The gloves we use sometimes for gardening and a few other things have been called gauntlets. In medieval times, gauntlets formed part of suits of armour and were made of much stronger material, including steel plates designed to injure more than snails and fruit flies.
The novelist Henry Fielding in his Tom Jones used the word gantlope.
Sometimes if those knights wished to issue a challenge, they would throw down their gauntlet and, if the person challenged took up the gauntlet then the challenge would be accepted. Presumably, they would then fight until one knight saw the light of day and said goodnight.
The first use of the word I could find came in 1420. On that occasion it was spelt gauntlette.
But originally the gauntlet had nothing to do with the word we now use in the expression “run the gauntlet”.
The gauntlet was promoted in the 30-years war 1616-1648. The soldier being punished was to run through two groups of men, each of whom had a stick or knotted cord that he was supposed to swing at the victim.
Later, it was adopted in courts of law, the first reference to it being made in 1616.
I think the problem is in the word people were supposed to use. Nobody could spell it.
In 1646, the First Earl of Shaftsbury in his diary said “three were condemned to die, two to run the gantelope”.
Gantelope was an Anglicised form of the Swedish gatu-lop. The big Oxford dictionary says that a military punishment of the time had the “culprit” stripped to the waist between two rows of men who struck at him with a stick or knotted cord.
Blount’s glossary of words said in 1656 gantlope, also spelt ghent lope, represented “a punishment of souldiers (his spelling), first invented at Ghent and therefore so called”. A 1706 report said 400 people had been forced to “run the gantlope” for not doing their duty.

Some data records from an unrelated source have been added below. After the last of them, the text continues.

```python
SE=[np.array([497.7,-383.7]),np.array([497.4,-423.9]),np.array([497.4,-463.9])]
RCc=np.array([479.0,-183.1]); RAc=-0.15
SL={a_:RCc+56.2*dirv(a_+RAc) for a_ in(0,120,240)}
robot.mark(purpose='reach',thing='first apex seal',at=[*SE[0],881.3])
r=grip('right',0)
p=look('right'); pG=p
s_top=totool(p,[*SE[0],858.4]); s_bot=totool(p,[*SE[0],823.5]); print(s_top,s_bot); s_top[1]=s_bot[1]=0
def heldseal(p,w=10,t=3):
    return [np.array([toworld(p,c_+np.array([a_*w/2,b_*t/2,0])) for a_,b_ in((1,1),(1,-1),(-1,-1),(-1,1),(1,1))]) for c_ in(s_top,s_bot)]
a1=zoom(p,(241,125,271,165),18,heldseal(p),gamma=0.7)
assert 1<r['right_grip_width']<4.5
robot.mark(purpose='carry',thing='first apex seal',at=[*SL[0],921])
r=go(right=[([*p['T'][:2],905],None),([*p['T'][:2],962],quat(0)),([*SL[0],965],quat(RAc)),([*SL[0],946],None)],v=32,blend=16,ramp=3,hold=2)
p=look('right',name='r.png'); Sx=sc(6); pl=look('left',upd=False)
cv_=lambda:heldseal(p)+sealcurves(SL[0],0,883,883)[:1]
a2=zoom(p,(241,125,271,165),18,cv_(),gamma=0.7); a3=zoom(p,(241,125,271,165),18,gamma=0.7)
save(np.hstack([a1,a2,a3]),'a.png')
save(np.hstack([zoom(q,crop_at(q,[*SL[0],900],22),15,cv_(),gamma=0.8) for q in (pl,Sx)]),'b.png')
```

The novelist Henry Fielding in his Tom Jones used the word gantlope. Occasionally it was spelt gantelope and gantlop and I found one occasion when the expression “the female gauntlope” was used.
I have to assume that somewhere over the years the association of similar-sounding words, or difficulty in spelling the correct word, led to an assumption that “throwing down the gauntlet” and “running the gauntlet” both employed the same word.
These days very few would talk about running the gantelope or running “the female gauntlope”.
But I think gauntlet is here to stay.